C. R or R-value (thermal resistance): The ability of a material or combination of materials to retard heat flow. As the resistance increases, the heat flow is reduced. The higher the “R-value”, the greater the insulating value. R-value is the reciprocal of the conductance, “C-value.”
R-value = hr x ft2 x oF/Btu
R = inches of thickness/k
D. U or U-factor (thermal transmittance or coefficient of heat transmission): The rate of heat transfer across an envelope assembly per degree of temperature difference on either side of the envelope component. U-factor is a function of the materials and related thickness. U-factor includes air film resistances on inside and outside surfaces. U-factor applies to heat flow through an assembly or system, whereas “C” has the same dimensional units and applies to individual materials. The lower the “U” the higher the insulating value.
U-factor = Btu/(hr x ft² x ºF)
E. k or k-value (thermal conductivity): The property of a material to conduct heat in the number of Btu that pass through a homogeneous material 1 inch thick and 1 square foot in area in an hour with a temperature difference of 1°F between the two surfaces. The lower the “k” the greater the insulating value.
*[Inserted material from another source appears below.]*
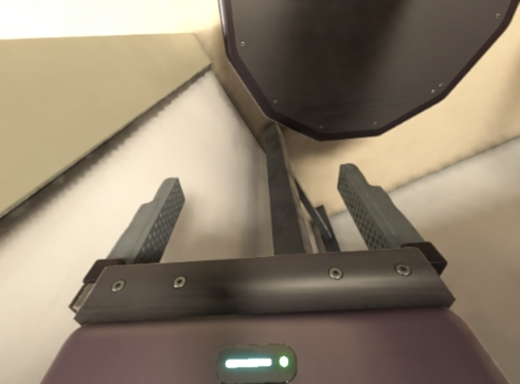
F. C or C-value (thermal conductance): The number of Btu that pass through a material of any thickness and 1 square foot in area in an hour with a temperature difference of 1°F between the two surfaces. The time rate of heat flow through unit area of a body induced by a unit temperature difference between the body surfaces. The C-value does not include the air film resistances on each side of the assembly. The term is applied usually to homogeneous materials but may be used with heterogeneous materials such as concrete block. If “k” is known, the “C” can be determined by dividing “k” by inches of thickness. The lower the “C”, the greater the insulating value.
C = Btu/(hr. x ft2 x °F) or C = k/inches of thickness
G. HC (heat capacity – thermal mass): The ability to store heat in units of Btu/ft2 and is a property of specific heat, density, and thickness of a given envelope component. High thermal mass building components, such as tilt-up concrete walls, can store heat and release stored heat later in the day or night. The thermal storage capability of high mass walls, floors, and roof/ceilings can slow heat transfer and shift heating and cooling energy affecting building loads throughout a 24-hour period, depending on the design, location, and occupancy use of a building.